Luna ha 20 anni - 14 in meno di me, precisa, e mentre io ho appena avuto il mio primogenito, lei è al terzo figlio. Gli altri due sono rimasti in Bolivia con sua madre e la famiglia di lei (una famiglia allargata, con legami di sangue variamente intrecciati, dove gli uomini sono solo zii o nonni, mentre padri e mariti sono quasi assenti).

Luna è irregolare, faceva le pulizie in nero, poi ha incontrato un suo coetaneo peruviano, muratore, irregolare pure lui, si sono innamorati ed è rimasta incinta. Incinta e anche disoccupata: la famiglia per cui lavorava le ha chiesto di non presentarsi più - E' vietato far lavorare le donne in stato di gravidanza - le hanno detto.

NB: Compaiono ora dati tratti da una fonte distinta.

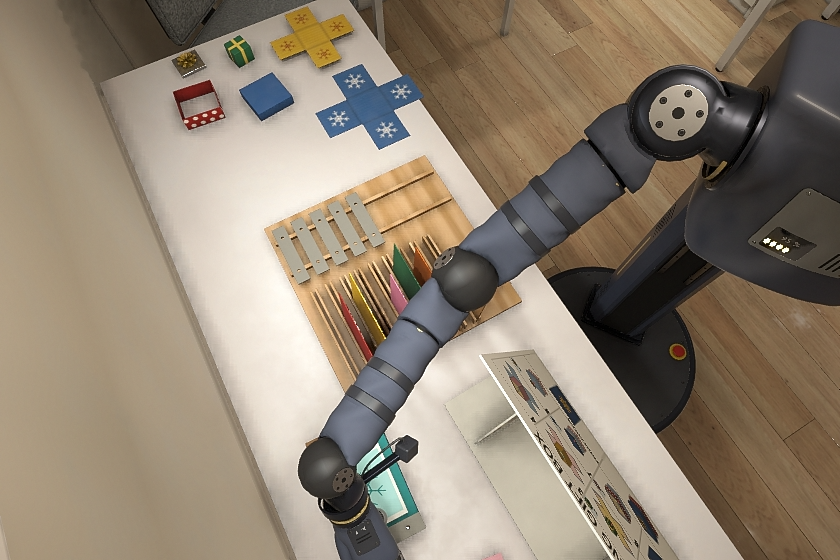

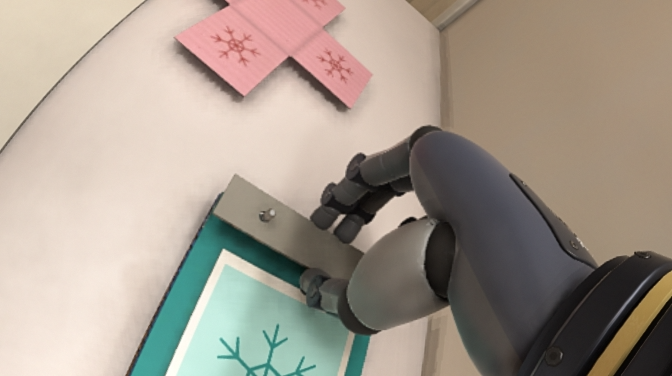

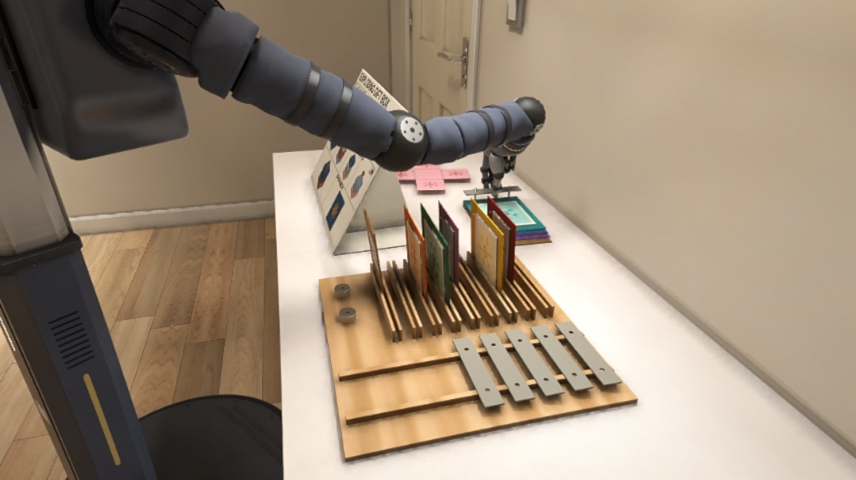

Luna ha paura che un giorno la polizia fermi per strada il suo compagno e lo esplella immediatamente perché senza permesso, lasciandola ad aspettarlo in ansia, sola, senza lavoro e con l'affitto da pagare. Non è giusto - mi dice - che ti possano mandare via così, da un momento all'altro, abbandonare la casa, il lavoro e la famiglia.
No, non è giusto.


Samuela ha 24 anni ed è filippina. Suo padre e sua madre sono in Italia da 20 anni con un regolare permesso di soggiorno, lei ha deciso di raggiungerli solo 2 anni fa: quando è nata la sua prima figlia si è sentita in dovere di emigrare per provvedere dignitosamente al suo mantenimento, senza caricarla sulle spalle, già oberate, dei suoi genitori. Così ha affidato la piccola al marito e alla madre di lui, proprio come i suoi genitori avevano affidato lei alla nonna materna, ed è venuta a Milano, ma ormai era maggiorenne e non ha potuto usufruire del ricongiungimento familiare.

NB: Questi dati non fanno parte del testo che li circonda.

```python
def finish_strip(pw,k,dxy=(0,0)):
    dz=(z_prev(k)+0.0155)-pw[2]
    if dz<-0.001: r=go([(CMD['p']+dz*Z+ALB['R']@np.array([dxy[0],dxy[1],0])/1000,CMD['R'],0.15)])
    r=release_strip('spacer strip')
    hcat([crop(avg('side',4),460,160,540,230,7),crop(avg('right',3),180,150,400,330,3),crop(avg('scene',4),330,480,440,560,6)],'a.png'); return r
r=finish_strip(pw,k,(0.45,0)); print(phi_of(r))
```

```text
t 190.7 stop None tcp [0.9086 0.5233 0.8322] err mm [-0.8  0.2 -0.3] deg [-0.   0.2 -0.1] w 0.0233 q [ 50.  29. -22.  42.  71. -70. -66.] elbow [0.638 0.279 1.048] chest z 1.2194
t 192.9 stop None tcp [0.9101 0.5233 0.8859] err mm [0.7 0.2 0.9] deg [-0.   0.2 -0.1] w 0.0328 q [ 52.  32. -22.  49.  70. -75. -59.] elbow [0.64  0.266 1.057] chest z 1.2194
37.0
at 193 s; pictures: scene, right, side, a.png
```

Qui in Italia Samuela ha conosciuto Josef, un ragazzo di 20 anni, immigrato illegalmente dal Senegal, che lavora dalle parti di Brescia: sono stati insieme poco tempo e si erano già lasciati quando lei ha scoperto di essere incinta. Lui le ha chiesto di abortire, ma Samuela non ne ha voluto sentir parlare - e Josef qualche giorno fa è venuto in ospedale per riconoscere il bambino.

Samuela faceva la badante, ovviamente in nero (anche se le pagavano 1 mese di ferie e la tredicesima) - quando è rimasta incinta ha dovuto smettere e la famiglia della sua assistita - "la nonna", come la chiama lei - ne ha approfittato per mandarla in un'ospizio.
Grazie alla gravidanza, Samuela è riuscita ad ottenere un permesso di soggiorno per motivi di salute. Adesso, però, dubita che sia stata una buona idea: il permesso non è più rinnovabile trascorsi 6 mesi dal parto e per ottenerlo ha dovuto dichiarare la propria residenza - casa dei suoi genitori, ovviamente, dove però vivono altri 5 suoi parenti, non tutti regolari.

Bimba è pakistana: non parla né italiano né inglese - siede fuori dalla sala visite e riesce a farmi capire, in qualche modo, che aspetta suo marito perché le traduca cosa dicono i dottori. Immagino quanto deve essersi sentita persa in questi giorni di degenza in quel porto di mare che è la Mangiagalli di Milano - mi sono sentita persa io che non ho problemi di idioma.
Bimba dimostra più o meno la mia età, le chiedo a gesti se quel fagottino nella culla è il suo primo figlio. Sorride stupita e scuote il capo, poi fa un gesto con la mano: 4.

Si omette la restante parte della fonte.